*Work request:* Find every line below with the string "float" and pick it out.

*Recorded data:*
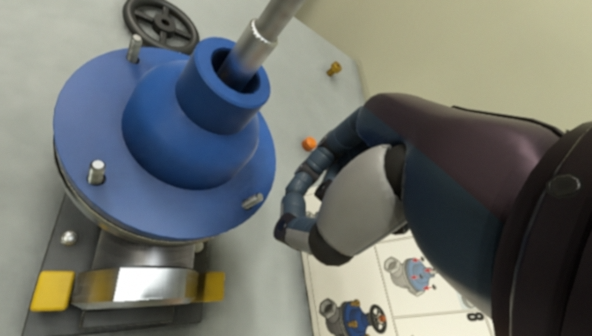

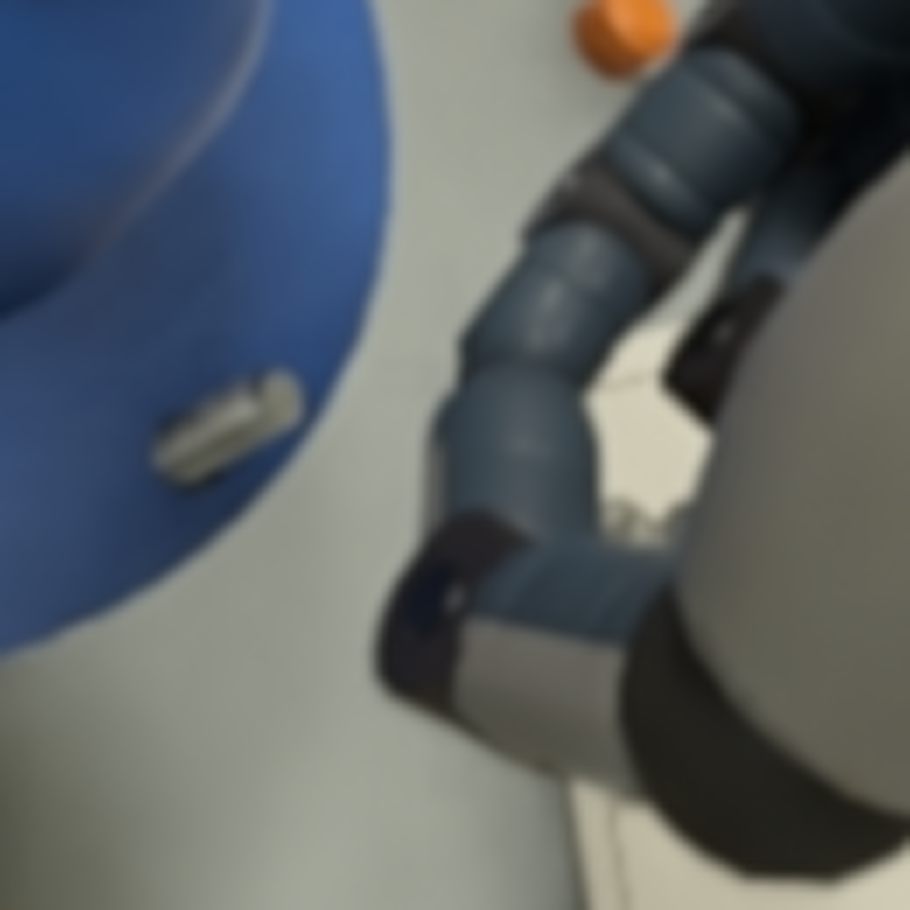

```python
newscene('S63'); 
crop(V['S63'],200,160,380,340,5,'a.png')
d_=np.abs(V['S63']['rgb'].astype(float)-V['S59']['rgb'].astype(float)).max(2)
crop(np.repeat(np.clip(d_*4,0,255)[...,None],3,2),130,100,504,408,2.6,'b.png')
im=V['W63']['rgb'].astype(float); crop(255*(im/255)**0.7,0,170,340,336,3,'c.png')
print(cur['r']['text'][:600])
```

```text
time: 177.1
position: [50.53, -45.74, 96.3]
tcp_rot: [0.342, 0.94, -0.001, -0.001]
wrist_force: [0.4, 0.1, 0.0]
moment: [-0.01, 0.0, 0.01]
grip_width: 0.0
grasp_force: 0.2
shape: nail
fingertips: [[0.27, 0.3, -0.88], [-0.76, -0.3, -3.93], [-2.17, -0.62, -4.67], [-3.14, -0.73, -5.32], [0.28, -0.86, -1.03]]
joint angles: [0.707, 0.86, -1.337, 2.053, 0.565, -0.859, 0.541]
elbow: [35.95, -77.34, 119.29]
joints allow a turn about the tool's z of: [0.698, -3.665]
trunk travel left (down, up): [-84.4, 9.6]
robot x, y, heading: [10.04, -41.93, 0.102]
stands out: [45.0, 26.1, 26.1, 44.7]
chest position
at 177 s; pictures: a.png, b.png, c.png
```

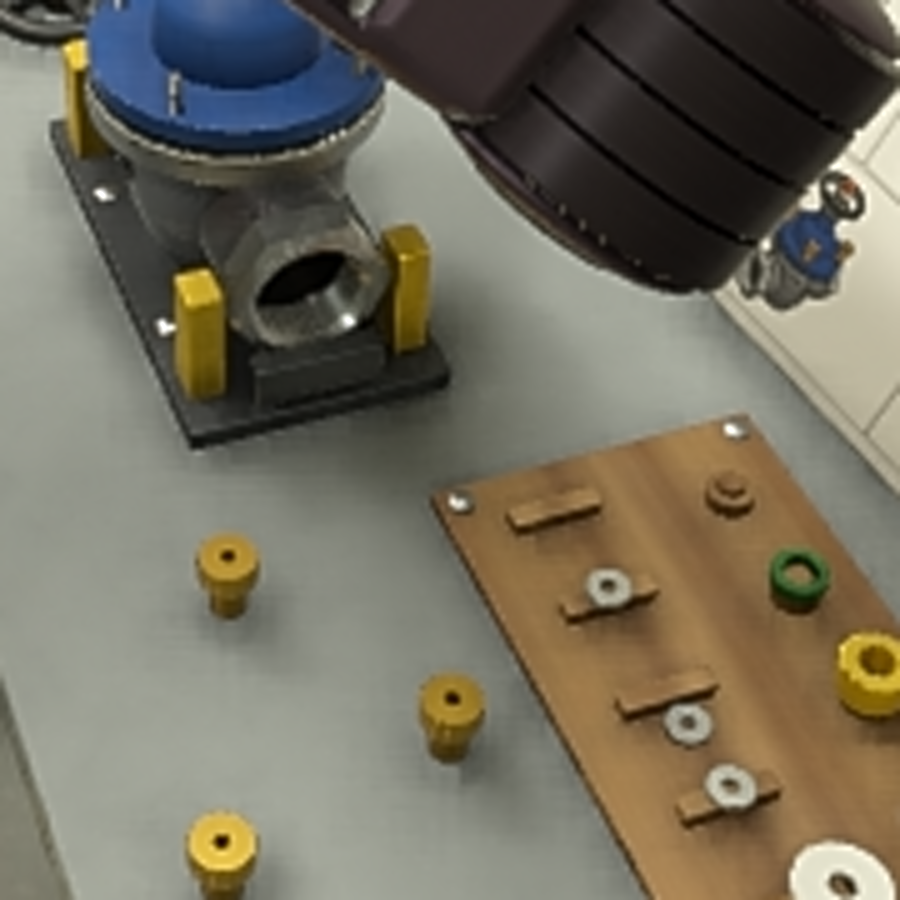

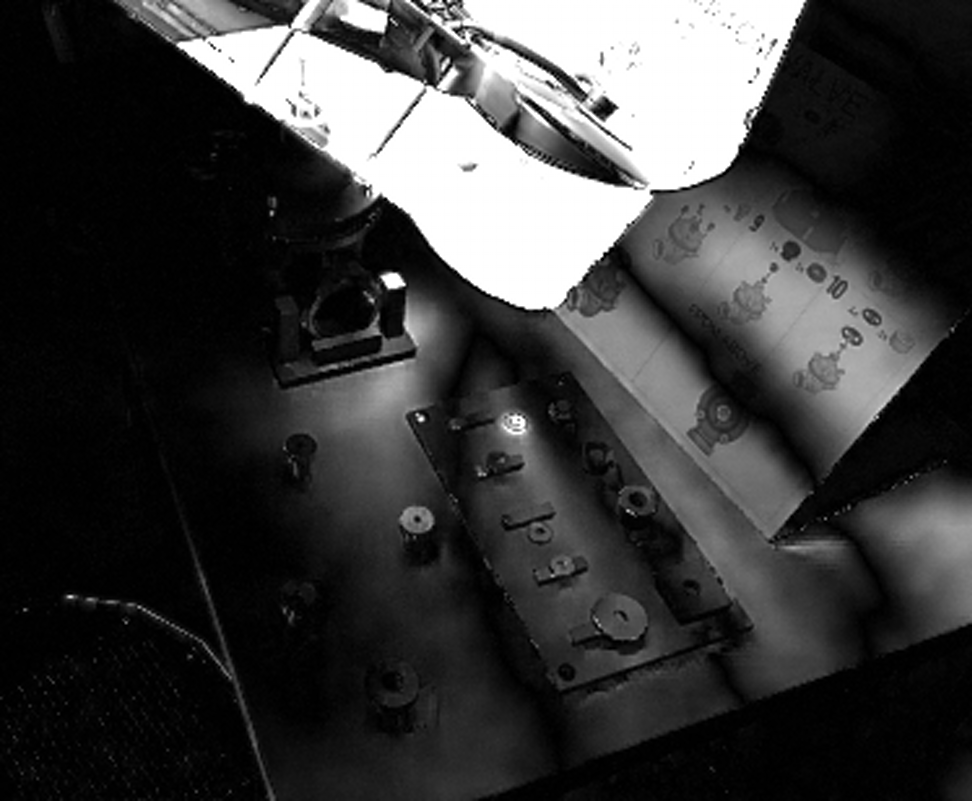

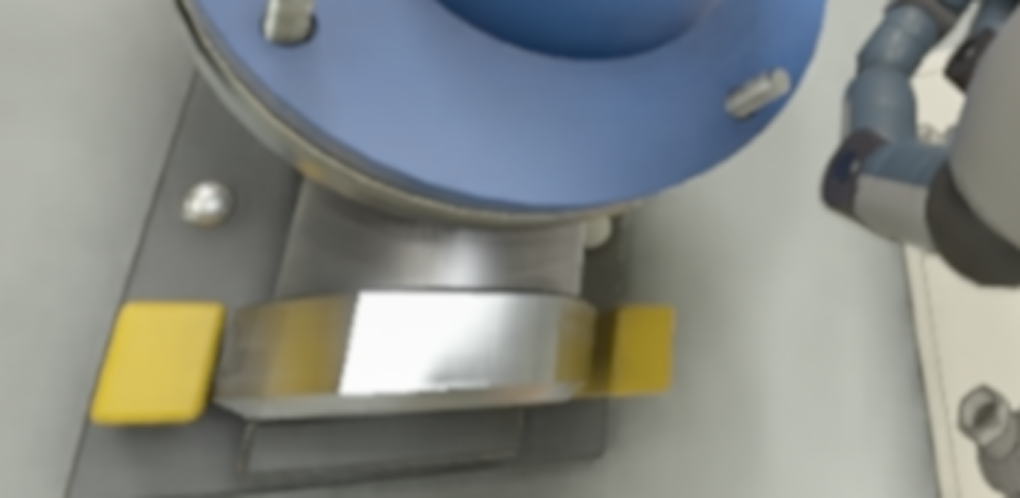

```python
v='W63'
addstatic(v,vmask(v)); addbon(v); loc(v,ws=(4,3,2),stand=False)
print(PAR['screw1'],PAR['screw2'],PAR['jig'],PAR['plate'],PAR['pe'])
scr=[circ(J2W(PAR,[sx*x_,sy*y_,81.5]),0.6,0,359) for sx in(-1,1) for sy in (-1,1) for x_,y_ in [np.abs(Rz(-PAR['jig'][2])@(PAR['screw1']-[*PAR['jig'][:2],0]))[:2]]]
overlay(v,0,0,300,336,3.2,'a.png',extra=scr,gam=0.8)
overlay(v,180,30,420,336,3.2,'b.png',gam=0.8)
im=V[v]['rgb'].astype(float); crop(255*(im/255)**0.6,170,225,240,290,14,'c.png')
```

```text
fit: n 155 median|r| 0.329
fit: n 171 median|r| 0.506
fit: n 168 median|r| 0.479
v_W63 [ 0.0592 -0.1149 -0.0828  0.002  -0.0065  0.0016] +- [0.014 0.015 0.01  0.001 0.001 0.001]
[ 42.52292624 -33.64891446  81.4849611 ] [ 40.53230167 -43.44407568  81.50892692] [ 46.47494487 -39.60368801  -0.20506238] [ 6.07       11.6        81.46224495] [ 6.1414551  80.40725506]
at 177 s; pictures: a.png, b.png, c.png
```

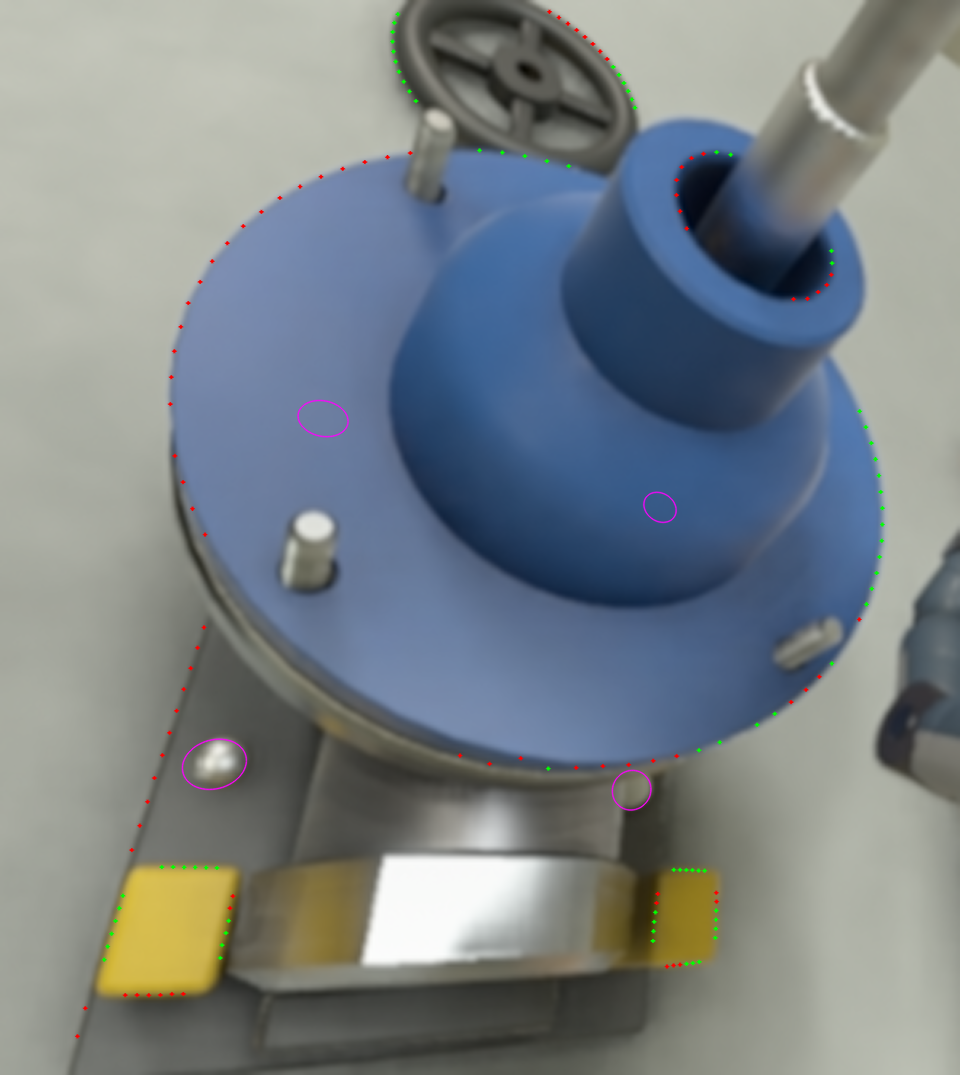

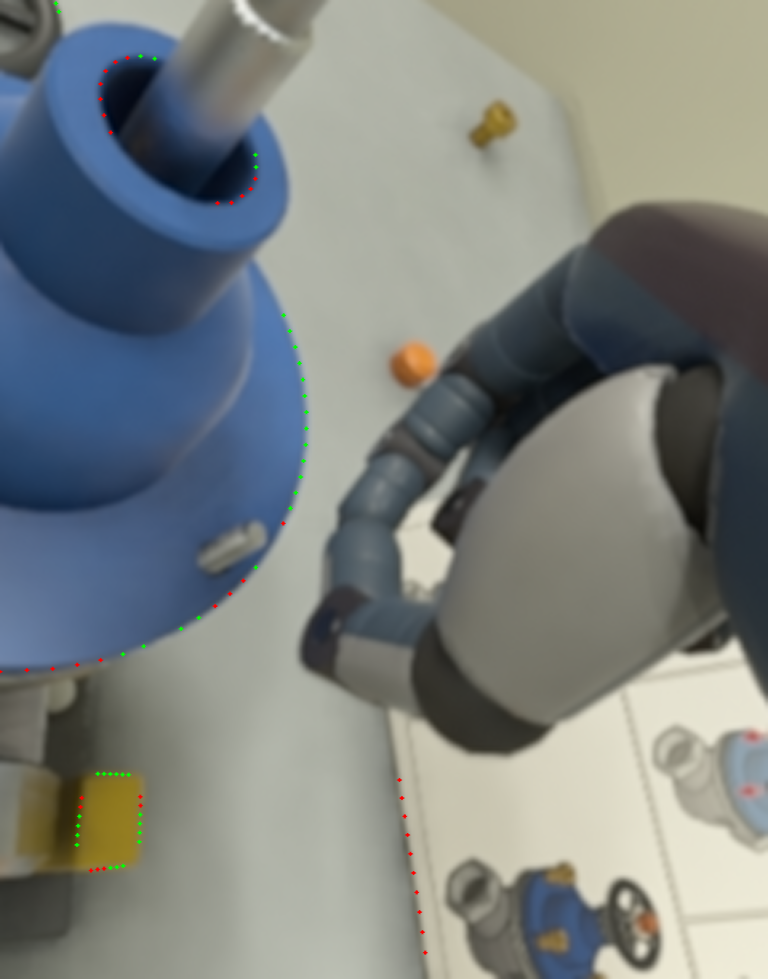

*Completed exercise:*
d_=np.abs(V['S63']['rgb'].astype(float)-V['S59']['rgb'].astype(float)).max(2)
im=V['W63']['rgb'].astype(float); crop(255*(im/255)**0.7,0,170,340,336,3,'c.png')
im=V[v]['rgb'].astype(float); crop(255*(im/255)**0.6,170,225,240,290,14,'c.png')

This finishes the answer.